When economies get into trouble, many investors seek the relative safety of hard assets. Following the late-summer launch of the Market Vectors RVE Hard Assets Producers ETF (AMEX: HAP  ) , investors now have access to a broad basket of commodity-related equities tracking a benchmark index which commodity expert Jim Rogers himself helped to construct.

Commodity equities have been anything but safe lately, as these sectors have been taken to the cleaners. This monstrous correction comes as no surprise to Rogers, legendary co-founder of the Quantum Fund. In Jim's words:

We have had eight or nine periods of forced liquidation over the past 100 to 150 years wherein everything was liquidated without regard to fundamentals. This is such a period. ... Historically, the things which have come out best on the other side are things where the fundamentals have been unimpaired. Commodities are the only thing I know with unimpaired fundamentals.

I would augment that statement by suggesting that some commodities will be slower to rebound than others. Nonetheless, this exchange-traded fund (ETF) contains a formidable list of names among the top 10 holdings, with a notable emphasis upon oil and agriculture. Fools who believe that oil will resume its bull run will appreciate the exposure to ExxonMobil (NYSE: XOM  ) and Chevron (NYSE: CVX  ) .

For those nutty enough to think that food may be important in the future, the fund includes familiar names from the presummer agriculture rally, including Potash Corp. of Saskatchewan (NYSE: POT  ) and Deere (NYSE: DE  ) . Unfortunately for this Fool, at more than 8% of assets, the current largest holding is Monsanto (NYSE: MON  ) . After reading this article back in April, I vowed never to own shares.

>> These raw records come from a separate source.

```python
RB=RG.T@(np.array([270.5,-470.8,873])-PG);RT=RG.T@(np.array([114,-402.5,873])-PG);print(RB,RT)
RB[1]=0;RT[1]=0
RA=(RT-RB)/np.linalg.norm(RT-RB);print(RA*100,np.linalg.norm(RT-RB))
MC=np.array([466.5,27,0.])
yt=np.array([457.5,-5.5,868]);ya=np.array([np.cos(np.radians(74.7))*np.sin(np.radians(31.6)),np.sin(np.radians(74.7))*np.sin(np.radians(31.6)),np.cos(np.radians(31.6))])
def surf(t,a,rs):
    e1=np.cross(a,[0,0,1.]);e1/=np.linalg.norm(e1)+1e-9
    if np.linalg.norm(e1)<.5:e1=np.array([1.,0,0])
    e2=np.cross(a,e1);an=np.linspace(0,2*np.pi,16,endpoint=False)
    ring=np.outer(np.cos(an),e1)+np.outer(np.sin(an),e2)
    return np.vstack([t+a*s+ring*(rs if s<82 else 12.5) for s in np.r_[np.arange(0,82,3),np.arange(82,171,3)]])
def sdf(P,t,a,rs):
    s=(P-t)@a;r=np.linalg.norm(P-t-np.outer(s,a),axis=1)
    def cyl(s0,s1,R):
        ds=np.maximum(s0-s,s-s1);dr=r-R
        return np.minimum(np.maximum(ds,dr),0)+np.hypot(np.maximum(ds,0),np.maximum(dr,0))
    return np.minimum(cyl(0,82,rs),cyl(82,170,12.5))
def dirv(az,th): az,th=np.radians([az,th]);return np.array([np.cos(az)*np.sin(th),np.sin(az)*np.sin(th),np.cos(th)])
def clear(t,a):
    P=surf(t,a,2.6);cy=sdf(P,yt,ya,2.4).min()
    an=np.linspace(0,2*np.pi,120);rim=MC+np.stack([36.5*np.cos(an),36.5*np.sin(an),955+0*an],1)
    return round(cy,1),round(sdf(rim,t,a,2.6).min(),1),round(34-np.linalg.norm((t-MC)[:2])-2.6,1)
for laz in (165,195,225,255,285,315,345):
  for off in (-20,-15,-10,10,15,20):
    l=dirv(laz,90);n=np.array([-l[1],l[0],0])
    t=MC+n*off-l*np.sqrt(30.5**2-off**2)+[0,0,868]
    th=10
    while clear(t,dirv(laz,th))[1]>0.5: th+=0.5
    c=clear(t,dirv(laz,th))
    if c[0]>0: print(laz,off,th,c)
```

While I have deep respect for Jim Rogers, and I do not doubt that the Market Vectors ETF will reverse course and ultimately outperform the broader markets for a while, I believe that investors could do even better with an independent approach capitalizing on the range of resources at The Motley Fool. The Motley Fool Income Investor newsletter service -- with recommendations like Petroleo Brasileiro (NYSE: PBR  ) , which also appears in the Rogers index -- can be a great place to start. Try Income Investor free for 30 days.

Further Foolishness:

Fool contributor Christopher Barker thinks his head is harder than most assets. He can be found blogging actively and acting Foolishly within the CAPS community under the username TMFSinchiruna. He owns no shares in the companies mentioned. Petroleo Brasileiro is a Motley Fool Income Investor recommendation. Try any of our Foolish newsletters today, free for 30 days. The Motley Fool has a granite disclosure policy.

Read/Post Comments (1) | Recommend This Article (18)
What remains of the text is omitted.